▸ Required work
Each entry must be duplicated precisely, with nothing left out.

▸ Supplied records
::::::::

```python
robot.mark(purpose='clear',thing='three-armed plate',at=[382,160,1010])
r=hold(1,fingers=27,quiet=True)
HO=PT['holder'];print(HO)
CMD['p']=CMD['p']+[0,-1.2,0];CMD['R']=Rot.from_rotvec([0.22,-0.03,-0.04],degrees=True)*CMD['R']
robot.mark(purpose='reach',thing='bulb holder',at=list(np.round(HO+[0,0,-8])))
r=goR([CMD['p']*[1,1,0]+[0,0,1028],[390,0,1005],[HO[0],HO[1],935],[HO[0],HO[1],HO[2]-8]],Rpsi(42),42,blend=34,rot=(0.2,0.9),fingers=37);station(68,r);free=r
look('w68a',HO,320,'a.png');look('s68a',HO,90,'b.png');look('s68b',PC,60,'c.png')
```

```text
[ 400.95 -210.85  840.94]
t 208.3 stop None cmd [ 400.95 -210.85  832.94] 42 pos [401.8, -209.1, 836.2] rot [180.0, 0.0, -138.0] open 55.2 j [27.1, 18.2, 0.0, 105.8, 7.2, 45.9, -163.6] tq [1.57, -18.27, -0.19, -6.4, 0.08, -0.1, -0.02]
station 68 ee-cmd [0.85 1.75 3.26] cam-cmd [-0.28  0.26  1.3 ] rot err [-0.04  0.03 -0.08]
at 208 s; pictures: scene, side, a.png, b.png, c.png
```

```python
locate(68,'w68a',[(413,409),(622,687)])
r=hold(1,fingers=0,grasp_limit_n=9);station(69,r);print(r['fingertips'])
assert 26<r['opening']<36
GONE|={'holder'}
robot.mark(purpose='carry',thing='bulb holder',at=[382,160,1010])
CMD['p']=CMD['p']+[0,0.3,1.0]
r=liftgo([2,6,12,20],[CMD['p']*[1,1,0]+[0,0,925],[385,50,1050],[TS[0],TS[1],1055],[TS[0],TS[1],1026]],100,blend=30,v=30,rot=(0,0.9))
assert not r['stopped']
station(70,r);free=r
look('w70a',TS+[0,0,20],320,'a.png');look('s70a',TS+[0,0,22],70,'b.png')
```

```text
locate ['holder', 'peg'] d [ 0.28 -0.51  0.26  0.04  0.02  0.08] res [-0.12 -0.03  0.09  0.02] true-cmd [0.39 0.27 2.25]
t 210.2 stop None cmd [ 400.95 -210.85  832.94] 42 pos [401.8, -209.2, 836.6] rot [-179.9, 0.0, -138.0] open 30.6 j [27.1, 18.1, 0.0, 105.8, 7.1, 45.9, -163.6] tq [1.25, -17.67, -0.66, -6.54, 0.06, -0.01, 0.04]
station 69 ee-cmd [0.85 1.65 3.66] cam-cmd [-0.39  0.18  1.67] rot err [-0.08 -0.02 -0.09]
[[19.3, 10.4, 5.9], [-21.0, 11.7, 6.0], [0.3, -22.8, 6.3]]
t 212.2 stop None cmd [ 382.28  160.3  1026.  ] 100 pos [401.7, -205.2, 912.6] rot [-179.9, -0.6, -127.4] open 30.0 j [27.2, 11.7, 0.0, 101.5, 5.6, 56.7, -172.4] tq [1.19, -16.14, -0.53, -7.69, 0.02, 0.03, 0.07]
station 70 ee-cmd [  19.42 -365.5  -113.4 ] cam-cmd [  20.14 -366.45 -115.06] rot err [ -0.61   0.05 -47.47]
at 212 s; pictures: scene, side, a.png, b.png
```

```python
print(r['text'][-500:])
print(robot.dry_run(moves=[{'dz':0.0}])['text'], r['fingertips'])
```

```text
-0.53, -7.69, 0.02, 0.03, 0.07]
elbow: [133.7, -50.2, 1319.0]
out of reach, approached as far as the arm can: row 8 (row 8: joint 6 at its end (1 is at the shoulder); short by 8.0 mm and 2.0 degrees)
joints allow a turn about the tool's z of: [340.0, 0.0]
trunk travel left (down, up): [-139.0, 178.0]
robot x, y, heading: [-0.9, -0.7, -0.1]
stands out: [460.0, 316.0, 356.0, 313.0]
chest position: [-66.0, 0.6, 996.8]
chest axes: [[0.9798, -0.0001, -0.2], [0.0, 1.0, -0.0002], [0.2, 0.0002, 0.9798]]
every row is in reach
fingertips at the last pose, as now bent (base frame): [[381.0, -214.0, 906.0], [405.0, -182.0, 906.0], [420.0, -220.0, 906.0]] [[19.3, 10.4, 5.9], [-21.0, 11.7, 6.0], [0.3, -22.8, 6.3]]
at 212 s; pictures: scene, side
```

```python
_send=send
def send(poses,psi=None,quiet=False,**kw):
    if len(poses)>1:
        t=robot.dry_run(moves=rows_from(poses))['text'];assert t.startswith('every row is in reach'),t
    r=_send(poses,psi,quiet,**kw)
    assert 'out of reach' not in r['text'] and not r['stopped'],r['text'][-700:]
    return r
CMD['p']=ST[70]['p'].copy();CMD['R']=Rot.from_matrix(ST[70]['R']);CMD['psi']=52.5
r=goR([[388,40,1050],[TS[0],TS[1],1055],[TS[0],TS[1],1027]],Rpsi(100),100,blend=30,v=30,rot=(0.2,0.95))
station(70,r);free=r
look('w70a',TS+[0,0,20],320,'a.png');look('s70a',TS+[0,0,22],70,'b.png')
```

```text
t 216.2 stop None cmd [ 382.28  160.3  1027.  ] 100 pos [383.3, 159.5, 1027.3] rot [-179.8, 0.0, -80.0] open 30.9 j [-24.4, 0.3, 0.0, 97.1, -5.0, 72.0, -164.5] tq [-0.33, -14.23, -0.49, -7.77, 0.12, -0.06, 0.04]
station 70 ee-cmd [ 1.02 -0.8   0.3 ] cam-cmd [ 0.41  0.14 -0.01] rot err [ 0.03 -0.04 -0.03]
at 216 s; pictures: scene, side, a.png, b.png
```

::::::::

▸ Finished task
```python
robot.mark(purpose='clear',thing='three-armed plate',at=[382,160,1010])
r=hold(1,fingers=27,quiet=True)
HO=PT['holder'];print(HO)
CMD['p']=CMD['p']+[0,-1.2,0];CMD['R']=Rot.from_rotvec([0.22,-0.03,-0.04],degrees=True)*CMD['R']
robot.mark(purpose='reach',thing='bulb holder',at=list(np.round(HO+[0,0,-8])))
r=goR([CMD['p']*[1,1,0]+[0,0,1028],[390,0,1005],[HO[0],HO[1],935],[HO[0],HO[1],HO[2]-8]],Rpsi(42),42,blend=34,rot=(0.2,0.9),fingers=37);station(68,r);free=r
look('w68a',HO,320,'a.png');look('s68a',HO,90,'b.png');look('s68b',PC,60,'c.png')
```

```text
[ 400.95 -210.85  840.94]
t 208.3 stop None cmd [ 400.95 -210.85  832.94] 42 pos [401.8, -209.1, 836.2] rot [180.0, 0.0, -138.0] open 55.2 j [27.1, 18.2, 0.0, 105.8, 7.2, 45.9, -163.6] tq [1.57, -18.27, -0.19, -6.4, 0.08, -0.1, -0.02]
station 68 ee-cmd [0.85 1.75 3.26] cam-cmd [-0.28  0.26  1.3 ] rot err [-0.04  0.03 -0.08]
at 208 s; pictures: scene, side, a.png, b.png, c.png
```

```python
locate(68,'w68a',[(413,409),(622,687)])
r=hold(1,fingers=0,grasp_limit_n=9);station(69,r);print(r['fingertips'])
assert 26<r['opening']<36
GONE|={'holder'}
robot.mark(purpose='carry',thing='bulb holder',at=[382,160,1010])
CMD['p']=CMD['p']+[0,0.3,1.0]
r=liftgo([2,6,12,20],[CMD['p']*[1,1,0]+[0,0,925],[385,50,1050],[TS[0],TS[1],1055],[TS[0],TS[1],1026]],100,blend=30,v=30,rot=(0,0.9))
assert not r['stopped']
station(70,r);free=r
look('w70a',TS+[0,0,20],320,'a.png');look('s70a',TS+[0,0,22],70,'b.png')
```

```text
locate ['holder', 'peg'] d [ 0.28 -0.51  0.26  0.04  0.02  0.08] res [-0.12 -0.03  0.09  0.02] true-cmd [0.39 0.27 2.25]
t 210.2 stop None cmd [ 400.95 -210.85  832.94] 42 pos [401.8, -209.2, 836.6] rot [-179.9, 0.0, -138.0] open 30.6 j [27.1, 18.1, 0.0, 105.8, 7.1, 45.9, -163.6] tq [1.25, -17.67, -0.66, -6.54, 0.06, -0.01, 0.04]
station 69 ee-cmd [0.85 1.65 3.66] cam-cmd [-0.39  0.18  1.67] rot err [-0.08 -0.02 -0.09]
[[19.3, 10.4, 5.9], [-21.0, 11.7, 6.0], [0.3, -22.8, 6.3]]
t 212.2 stop None cmd [ 382.28  160.3  1026.  ] 100 pos [401.7, -205.2, 912.6] rot [-179.9, -0.6, -127.4] open 30.0 j [27.2, 11.7, 0.0, 101.5, 5.6, 56.7, -172.4] tq [1.19, -16.14, -0.53, -7.69, 0.02, 0.03, 0.07]
station 70 ee-cmd [  19.42 -365.5  -113.4 ] cam-cmd [  20.14 -366.45 -115.06] rot err [ -0.61   0.05 -47.47]
at 212 s; pictures: scene, side, a.png, b.png
```

```python
print(r['text'][-500:])
print(robot.dry_run(moves=[{'dz':0.0}])['text'], r['fingertips'])
```

```text
-0.53, -7.69, 0.02, 0.03, 0.07]
elbow: [133.7, -50.2, 1319.0]
out of reach, approached as far as the arm can: row 8 (row 8: joint 6 at its end (1 is at the shoulder); short by 8.0 mm and 2.0 degrees)
joints allow a turn about the tool's z of: [340.0, 0.0]
trunk travel left (down, up): [-139.0, 178.0]
robot x, y, heading: [-0.9, -0.7, -0.1]
stands out: [460.0, 316.0, 356.0, 313.0]
chest position: [-66.0, 0.6, 996.8]
chest axes: [[0.9798, -0.0001, -0.2], [0.0, 1.0, -0.0002], [0.2, 0.0002, 0.9798]]
every row is in reach
fingertips at the last pose, as now bent (base frame): [[381.0, -214.0, 906.0], [405.0, -182.0, 906.0], [420.0, -220.0, 906.0]] [[19.3, 10.4, 5.9], [-21.0, 11.7, 6.0], [0.3, -22.8, 6.3]]
at 212 s; pictures: scene, side
```

```python
_send=send
def send(poses,psi=None,quiet=False,**kw):
    if len(poses)>1:
        t=robot.dry_run(moves=rows_from(poses))['text'];assert t.startswith('every row is in reach'),t
    r=_send(poses,psi,quiet,**kw)
    assert 'out of reach' not in r['text'] and not r['stopped'],r['text'][-700:]
    return r
CMD['p']=ST[70]['p'].copy();CMD['R']=Rot.from_matrix(ST[70]['R']);CMD['psi']=52.5
r=goR([[388,40,1050],[TS[0],TS[1],1055],[TS[0],TS[1],1027]],Rpsi(100),100,blend=30,v=30,rot=(0.2,0.95))
station(70,r);free=r
look('w70a',TS+[0,0,20],320,'a.png');look('s70a',TS+[0,0,22],70,'b.png')
```

```text
t 216.2 stop None cmd [ 382.28  160.3  1027.  ] 100 pos [383.3, 159.5, 1027.3] rot [-179.8, 0.0, -80.0] open 30.9 j [-24.4, 0.3, 0.0, 97.1, -5.0, 72.0, -164.5] tq [-0.33, -14.23, -0.49, -7.77, 0.12, -0.06, 0.04]
station 70 ee-cmd [ 1.02 -0.8   0.3 ] cam-cmd [ 0.41  0.14 -0.01] rot err [ 0.03 -0.04 -0.03]
at 216 s; pictures: scene, side, a.png, b.png
```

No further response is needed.